Evaluating an Integrated Motivational and Cognitive-Behaviour Therapy Model for Chinese Adolescents with Gaming Disorder Symptoms: A Three-Arm Study

    Project: Research project

    Project Details


    Gaming disorder (GD) is a serious concern affecting adolescents globally and in China. As a relatively newly endorsed mental disorder, current intervention studies on GD are beset with conceptual and methodological problems. Conceptually, an empirically based framework for understanding the GD phenomenon is lacking. Although motivational factors are a significant predictor of GD, they have not been meaningfully integrated into any intervention model for working with adolescents with GD. Current studies have been heavily criticized for significant methodological flaws, such as non-random assignment, a lack of appropriate control groups and small sample sizes, which prevent any meaningful conclusion about their treatment efficacy.

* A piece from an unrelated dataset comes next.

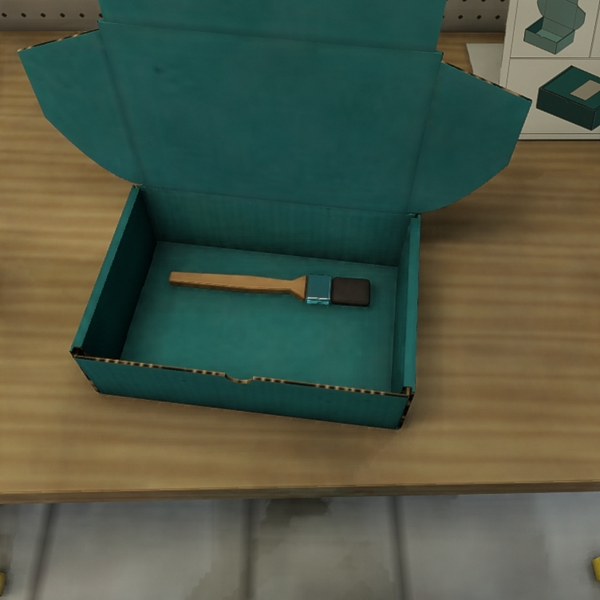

    This study is a three-year outcome study with a mixed design. The first part is a quantitative outcome evaluation of two GD interventions, and the second part involves qualitative feedback from participants of the interventions. This study has four aims: (1) to refine an Integrated Motivational and Cognitive Behaviour Therapy (IMCBT) programme for Chinese adolescents with GD; (2) to examine the efficacy of IMCBT and Cognitive-Behaviour Therapy (CBT) for alleviating GD symptoms among Chinese students with GD, (3) to examine the potential mechanisms leading to change in the outcomes in the two approaches. It will examine both the immediate and longer-term effects of the two interventions and the potential mechanisms underlying the changes in the participants and (4) to collect feedback from IMCBT and CBT participants about their experiences in the group processes.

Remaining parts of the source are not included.